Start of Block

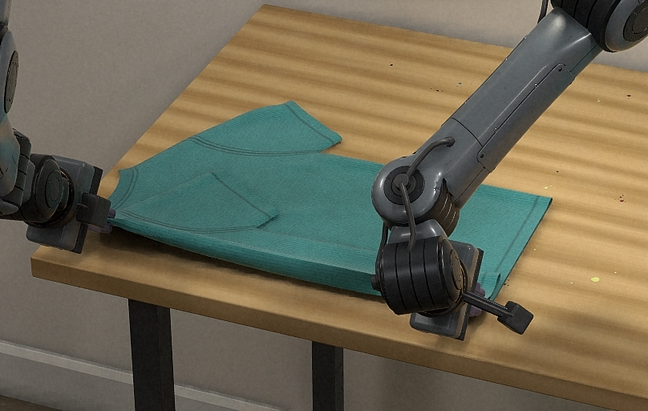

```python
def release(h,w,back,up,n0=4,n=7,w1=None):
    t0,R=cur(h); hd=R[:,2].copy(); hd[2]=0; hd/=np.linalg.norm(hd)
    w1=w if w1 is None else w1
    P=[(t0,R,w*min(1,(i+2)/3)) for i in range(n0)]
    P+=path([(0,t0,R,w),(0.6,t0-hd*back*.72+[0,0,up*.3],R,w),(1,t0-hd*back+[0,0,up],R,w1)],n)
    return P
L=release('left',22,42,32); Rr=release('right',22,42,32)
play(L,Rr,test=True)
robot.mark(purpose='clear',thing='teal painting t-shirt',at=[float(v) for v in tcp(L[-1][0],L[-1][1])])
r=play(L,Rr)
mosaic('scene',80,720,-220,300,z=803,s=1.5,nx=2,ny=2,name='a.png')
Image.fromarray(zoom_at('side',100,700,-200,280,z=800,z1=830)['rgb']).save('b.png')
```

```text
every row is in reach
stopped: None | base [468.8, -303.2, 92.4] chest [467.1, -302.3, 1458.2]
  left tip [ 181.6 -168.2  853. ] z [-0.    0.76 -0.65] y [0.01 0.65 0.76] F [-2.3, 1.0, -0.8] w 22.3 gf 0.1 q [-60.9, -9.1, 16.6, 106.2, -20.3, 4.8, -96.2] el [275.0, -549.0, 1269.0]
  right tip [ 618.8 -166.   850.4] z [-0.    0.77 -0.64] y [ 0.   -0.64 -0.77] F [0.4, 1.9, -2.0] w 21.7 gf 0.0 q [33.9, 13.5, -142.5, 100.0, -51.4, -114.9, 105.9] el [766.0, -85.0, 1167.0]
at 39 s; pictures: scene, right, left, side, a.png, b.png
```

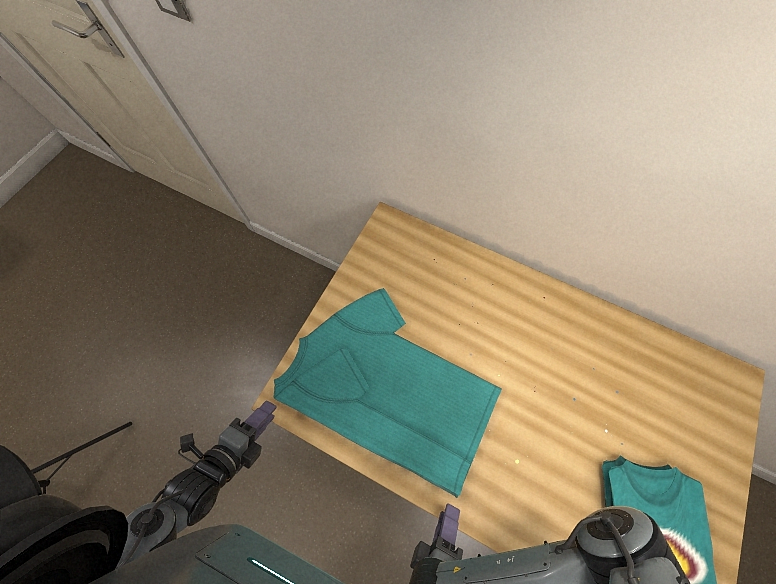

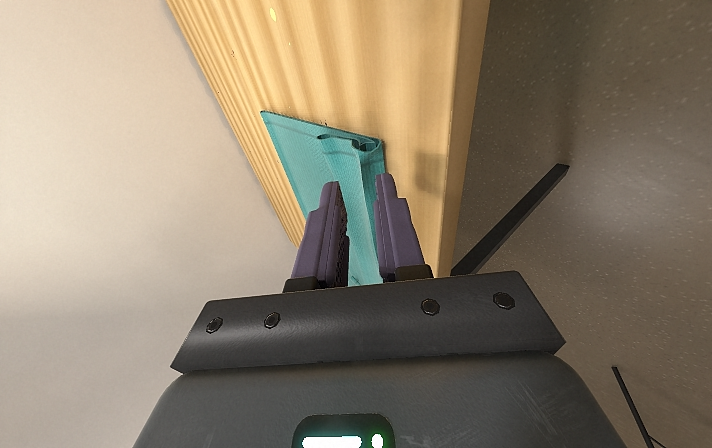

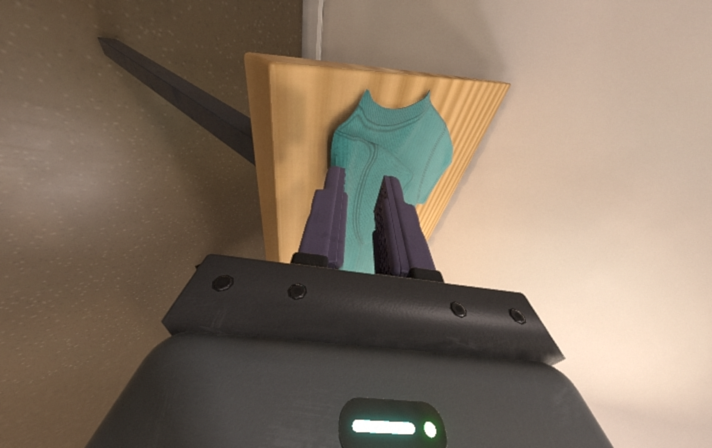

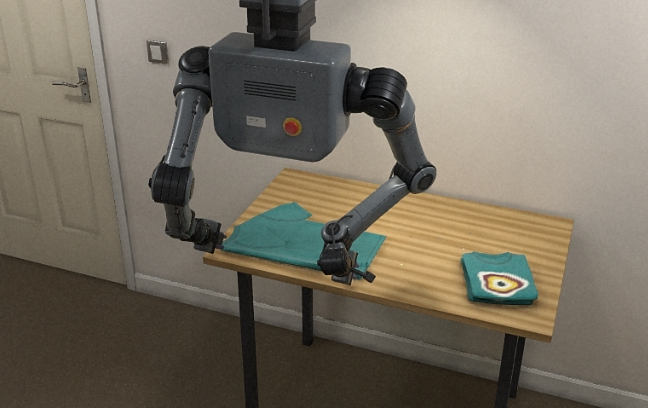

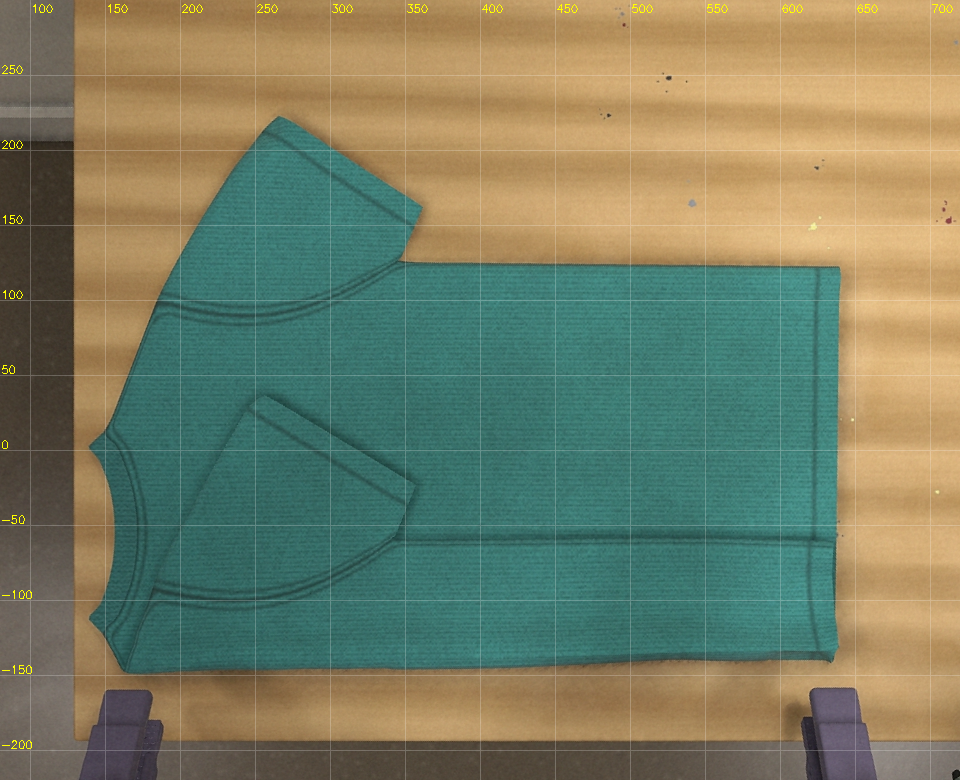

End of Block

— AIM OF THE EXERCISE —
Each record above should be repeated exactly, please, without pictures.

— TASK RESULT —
```python
def release(h,w,back,up,n0=4,n=7,w1=None):
    t0,R=cur(h); hd=R[:,2].copy(); hd[2]=0; hd/=np.linalg.norm(hd)
    w1=w if w1 is None else w1
    P=[(t0,R,w*min(1,(i+2)/3)) for i in range(n0)]
    P+=path([(0,t0,R,w),(0.6,t0-hd*back*.72+[0,0,up*.3],R,w),(1,t0-hd*back+[0,0,up],R,w1)],n)
    return P
L=release('left',22,42,32); Rr=release('right',22,42,32)
play(L,Rr,test=True)
robot.mark(purpose='clear',thing='teal painting t-shirt',at=[float(v) for v in tcp(L[-1][0],L[-1][1])])
r=play(L,Rr)
mosaic('scene',80,720,-220,300,z=803,s=1.5,nx=2,ny=2,name='a.png')
Image.fromarray(zoom_at('side',100,700,-200,280,z=800,z1=830)['rgb']).save('b.png')
```

```text
every row is in reach
stopped: None | base [468.8, -303.2, 92.4] chest [467.1, -302.3, 1458.2]
  left tip [ 181.6 -168.2  853. ] z [-0.    0.76 -0.65] y [0.01 0.65 0.76] F [-2.3, 1.0, -0.8] w 22.3 gf 0.1 q [-60.9, -9.1, 16.6, 106.2, -20.3, 4.8, -96.2] el [275.0, -549.0, 1269.0]
  right tip [ 618.8 -166.   850.4] z [-0.    0.77 -0.64] y [ 0.   -0.64 -0.77] F [0.4, 1.9, -2.0] w 21.7 gf 0.0 q [33.9, 13.5, -142.5, 100.0, -51.4, -114.9, 105.9] el [766.0, -85.0, 1167.0]
at 39 s; pictures: scene, right, left, side, a.png, b.png
```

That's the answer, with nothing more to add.